Bem prega, melhor do que eu, o ECA (European Court of Auditors, ou Tribunal de Contas Europeu), apesar das sempre bonitas palavras da comissária dos transportes sobre a ecologia dos transportes, o desprezo que os governantes europeus têm pelo seu caminho de ferro: https://www.eca.europa.eu/en/Pages/DocItem.aspx?did=63659 https://www.investigate-europe.eu/en/2021/despite-public-support-for-rail-trains-remain-underfunded-in-europe/
O mesmo raciocínio energético me leva a defender uma linha de alta velocidade Lisboa-Porto com os padrões da interoperabilidade do regulamento 1315 de que aliás faz parte, e em sintonia com a diretiva da União Europeia de interditar os voos de menos de 500 km. É ainda a questão, por mais hidrogénio que seja o combustível ou por mais e-fuel, sintético ou bio que ele seja o rendimento energético da catenária é superior ao do hidrogénio ou do e-fuel produzidos.
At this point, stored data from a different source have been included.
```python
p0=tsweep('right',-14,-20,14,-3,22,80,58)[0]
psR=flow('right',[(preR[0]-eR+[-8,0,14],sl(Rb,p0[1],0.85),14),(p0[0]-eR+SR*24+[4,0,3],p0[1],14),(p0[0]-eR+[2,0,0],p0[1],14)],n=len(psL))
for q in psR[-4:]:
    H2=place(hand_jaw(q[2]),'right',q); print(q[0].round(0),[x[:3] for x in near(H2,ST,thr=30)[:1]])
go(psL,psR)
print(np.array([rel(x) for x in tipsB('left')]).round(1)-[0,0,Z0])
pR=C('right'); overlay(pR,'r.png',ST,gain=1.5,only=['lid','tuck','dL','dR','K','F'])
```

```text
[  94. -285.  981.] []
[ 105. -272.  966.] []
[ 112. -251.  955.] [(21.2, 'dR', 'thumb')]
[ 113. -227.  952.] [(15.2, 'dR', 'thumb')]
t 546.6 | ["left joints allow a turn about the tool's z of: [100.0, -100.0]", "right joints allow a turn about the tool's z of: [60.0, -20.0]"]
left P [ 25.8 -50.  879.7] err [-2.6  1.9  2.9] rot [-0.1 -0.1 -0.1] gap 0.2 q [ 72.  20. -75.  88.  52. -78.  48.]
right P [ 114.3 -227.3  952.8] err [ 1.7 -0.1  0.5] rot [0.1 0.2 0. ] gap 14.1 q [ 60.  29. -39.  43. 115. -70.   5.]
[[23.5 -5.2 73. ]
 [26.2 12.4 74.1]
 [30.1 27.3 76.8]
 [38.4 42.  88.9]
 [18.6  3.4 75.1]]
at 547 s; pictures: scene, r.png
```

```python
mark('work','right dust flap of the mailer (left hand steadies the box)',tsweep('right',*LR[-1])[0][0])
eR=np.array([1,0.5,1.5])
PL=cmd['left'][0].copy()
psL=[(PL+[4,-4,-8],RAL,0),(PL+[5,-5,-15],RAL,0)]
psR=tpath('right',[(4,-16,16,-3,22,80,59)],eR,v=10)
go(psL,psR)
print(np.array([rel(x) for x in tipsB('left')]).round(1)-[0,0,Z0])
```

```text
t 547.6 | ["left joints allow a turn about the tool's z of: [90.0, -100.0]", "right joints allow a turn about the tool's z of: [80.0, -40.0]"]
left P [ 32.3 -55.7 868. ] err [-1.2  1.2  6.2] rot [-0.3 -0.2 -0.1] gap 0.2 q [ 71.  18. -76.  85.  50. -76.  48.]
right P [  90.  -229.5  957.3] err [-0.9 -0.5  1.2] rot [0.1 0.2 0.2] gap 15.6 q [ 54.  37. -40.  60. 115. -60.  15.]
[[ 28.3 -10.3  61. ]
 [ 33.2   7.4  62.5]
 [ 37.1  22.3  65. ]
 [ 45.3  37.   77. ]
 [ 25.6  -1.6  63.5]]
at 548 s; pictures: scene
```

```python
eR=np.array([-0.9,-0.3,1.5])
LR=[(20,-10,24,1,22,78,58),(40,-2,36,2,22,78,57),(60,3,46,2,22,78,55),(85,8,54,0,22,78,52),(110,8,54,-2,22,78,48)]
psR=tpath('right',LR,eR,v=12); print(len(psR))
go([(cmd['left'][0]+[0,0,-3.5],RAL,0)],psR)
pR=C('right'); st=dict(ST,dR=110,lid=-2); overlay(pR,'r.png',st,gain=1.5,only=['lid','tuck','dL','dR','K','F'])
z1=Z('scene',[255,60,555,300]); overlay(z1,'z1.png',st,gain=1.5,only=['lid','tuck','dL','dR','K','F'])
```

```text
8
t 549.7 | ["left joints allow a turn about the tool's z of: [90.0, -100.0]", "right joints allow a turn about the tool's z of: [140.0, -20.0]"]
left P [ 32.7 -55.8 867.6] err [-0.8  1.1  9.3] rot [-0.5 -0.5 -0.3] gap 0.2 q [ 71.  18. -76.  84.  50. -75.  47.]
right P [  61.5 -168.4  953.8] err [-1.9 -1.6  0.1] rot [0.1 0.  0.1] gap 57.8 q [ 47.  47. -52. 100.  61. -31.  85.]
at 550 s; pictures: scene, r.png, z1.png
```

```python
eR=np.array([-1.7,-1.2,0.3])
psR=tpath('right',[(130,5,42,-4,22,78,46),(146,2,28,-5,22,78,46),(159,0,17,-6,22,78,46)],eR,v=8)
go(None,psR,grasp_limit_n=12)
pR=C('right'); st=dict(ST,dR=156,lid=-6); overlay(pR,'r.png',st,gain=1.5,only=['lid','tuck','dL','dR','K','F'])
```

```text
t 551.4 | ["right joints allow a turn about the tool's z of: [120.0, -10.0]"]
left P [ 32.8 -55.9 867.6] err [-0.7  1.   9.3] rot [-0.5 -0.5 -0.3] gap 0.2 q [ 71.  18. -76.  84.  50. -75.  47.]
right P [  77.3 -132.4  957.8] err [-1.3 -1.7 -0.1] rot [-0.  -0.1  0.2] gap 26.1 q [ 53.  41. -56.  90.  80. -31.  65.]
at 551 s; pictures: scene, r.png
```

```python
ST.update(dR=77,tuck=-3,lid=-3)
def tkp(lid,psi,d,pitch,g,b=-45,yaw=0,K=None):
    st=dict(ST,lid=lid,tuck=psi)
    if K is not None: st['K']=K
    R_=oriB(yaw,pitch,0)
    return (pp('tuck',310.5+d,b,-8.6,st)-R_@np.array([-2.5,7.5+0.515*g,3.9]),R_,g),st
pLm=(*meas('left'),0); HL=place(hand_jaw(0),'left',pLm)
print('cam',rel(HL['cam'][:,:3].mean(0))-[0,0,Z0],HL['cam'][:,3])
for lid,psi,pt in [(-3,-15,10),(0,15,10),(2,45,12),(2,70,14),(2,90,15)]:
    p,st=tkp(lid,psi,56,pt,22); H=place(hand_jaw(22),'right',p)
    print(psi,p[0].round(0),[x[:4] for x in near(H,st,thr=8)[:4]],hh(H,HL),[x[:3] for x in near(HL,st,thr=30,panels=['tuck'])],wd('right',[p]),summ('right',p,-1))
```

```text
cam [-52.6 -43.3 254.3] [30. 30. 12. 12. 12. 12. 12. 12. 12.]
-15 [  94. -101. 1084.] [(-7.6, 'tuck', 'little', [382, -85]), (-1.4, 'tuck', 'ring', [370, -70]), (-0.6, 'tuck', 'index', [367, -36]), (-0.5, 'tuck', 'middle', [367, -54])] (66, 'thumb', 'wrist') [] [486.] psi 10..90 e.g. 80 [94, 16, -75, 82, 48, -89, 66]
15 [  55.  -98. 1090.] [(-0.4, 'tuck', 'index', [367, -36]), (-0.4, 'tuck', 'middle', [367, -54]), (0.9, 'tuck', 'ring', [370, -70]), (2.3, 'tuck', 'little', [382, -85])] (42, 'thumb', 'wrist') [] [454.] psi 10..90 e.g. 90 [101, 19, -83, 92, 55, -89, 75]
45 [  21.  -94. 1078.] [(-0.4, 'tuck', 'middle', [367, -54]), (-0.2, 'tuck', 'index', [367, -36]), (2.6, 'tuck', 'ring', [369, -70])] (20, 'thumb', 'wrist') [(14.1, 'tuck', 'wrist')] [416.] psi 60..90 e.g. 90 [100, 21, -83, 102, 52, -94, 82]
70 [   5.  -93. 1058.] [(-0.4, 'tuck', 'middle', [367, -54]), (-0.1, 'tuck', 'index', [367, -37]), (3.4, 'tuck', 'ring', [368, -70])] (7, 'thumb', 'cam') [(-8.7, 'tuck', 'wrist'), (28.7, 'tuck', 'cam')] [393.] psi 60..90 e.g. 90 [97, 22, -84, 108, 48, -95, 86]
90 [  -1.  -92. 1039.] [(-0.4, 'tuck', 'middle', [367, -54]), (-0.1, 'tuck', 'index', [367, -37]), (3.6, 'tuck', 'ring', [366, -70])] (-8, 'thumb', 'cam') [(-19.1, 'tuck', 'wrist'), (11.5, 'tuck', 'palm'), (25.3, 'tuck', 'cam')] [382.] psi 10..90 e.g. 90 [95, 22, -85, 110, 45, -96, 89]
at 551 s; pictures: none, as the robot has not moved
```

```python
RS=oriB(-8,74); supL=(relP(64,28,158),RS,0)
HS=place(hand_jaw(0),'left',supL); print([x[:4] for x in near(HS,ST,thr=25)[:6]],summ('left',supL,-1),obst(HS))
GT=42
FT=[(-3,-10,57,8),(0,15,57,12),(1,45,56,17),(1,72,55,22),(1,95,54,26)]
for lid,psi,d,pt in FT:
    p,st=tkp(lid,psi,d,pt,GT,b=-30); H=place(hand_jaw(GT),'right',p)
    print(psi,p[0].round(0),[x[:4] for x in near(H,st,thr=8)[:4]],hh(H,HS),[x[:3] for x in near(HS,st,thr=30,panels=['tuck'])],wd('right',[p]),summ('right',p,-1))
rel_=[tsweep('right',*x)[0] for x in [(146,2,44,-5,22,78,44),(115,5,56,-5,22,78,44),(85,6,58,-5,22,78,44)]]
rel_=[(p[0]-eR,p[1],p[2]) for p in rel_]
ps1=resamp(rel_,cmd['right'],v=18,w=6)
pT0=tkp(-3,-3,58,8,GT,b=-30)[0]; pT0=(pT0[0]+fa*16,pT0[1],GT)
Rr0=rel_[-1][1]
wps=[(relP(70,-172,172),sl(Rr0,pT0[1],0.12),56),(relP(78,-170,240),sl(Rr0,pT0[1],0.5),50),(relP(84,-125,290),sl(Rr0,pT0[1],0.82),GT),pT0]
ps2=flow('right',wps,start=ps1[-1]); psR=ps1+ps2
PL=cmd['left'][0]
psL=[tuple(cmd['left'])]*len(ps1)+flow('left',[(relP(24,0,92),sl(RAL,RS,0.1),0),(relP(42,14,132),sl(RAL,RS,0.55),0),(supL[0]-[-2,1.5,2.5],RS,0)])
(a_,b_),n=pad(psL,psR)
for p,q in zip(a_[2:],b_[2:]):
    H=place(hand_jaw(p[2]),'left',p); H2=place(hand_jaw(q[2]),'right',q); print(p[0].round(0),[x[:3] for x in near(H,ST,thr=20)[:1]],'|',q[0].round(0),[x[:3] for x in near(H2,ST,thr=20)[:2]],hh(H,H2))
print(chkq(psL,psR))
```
Mas devo cumprimentar os dois entrevistados por chamarem a atenção para a falta de uma calendarização e de um roteiro ("road map" gostam os comentadores de dizer) para os transportes nas áreas metropolitanas (que evidentemente inclui o Algarve) e a correta análise do que é uma linha circular (eu preferiria já a terceira travessia do Tejo com a valência suburbana incorporada). Bom seria a divulgação das análises que vêm fazendo com a Universidade e o metro.
Foi longo o comentário, apesar de muito ter ficado por tratar. Efetivamente a questão é extensa e complexa, exigindo ser abordada por equipa, não por indivíduo, E mais exige, quanto a mim, amplo debate público sem os vícios do mediático e sem a orientação forçada pelo governo e pela IP. O que a experiência mostra ser muito difícil.
Com apreço pela entrevista.
Caro Colega Fernando Santos
ResponderEliminarUm texto absolutamente ESPECTACULAR este seu. Pena, como escreveu num comentário em 28 DEZ 2020, um Sr. de seu nome Joaquim Rodrigues:
"Em Portugal o problema da ferrovia é um problema de subdesenvolvimento, atavismo, compadrio, incompetência, interesses instalados e ignorância" , a que eu pessoalmente junto " aliado à rápida aproximação de um novo colapso económico-financeiro ". Bom dia de Páscoa 2023. Abraço.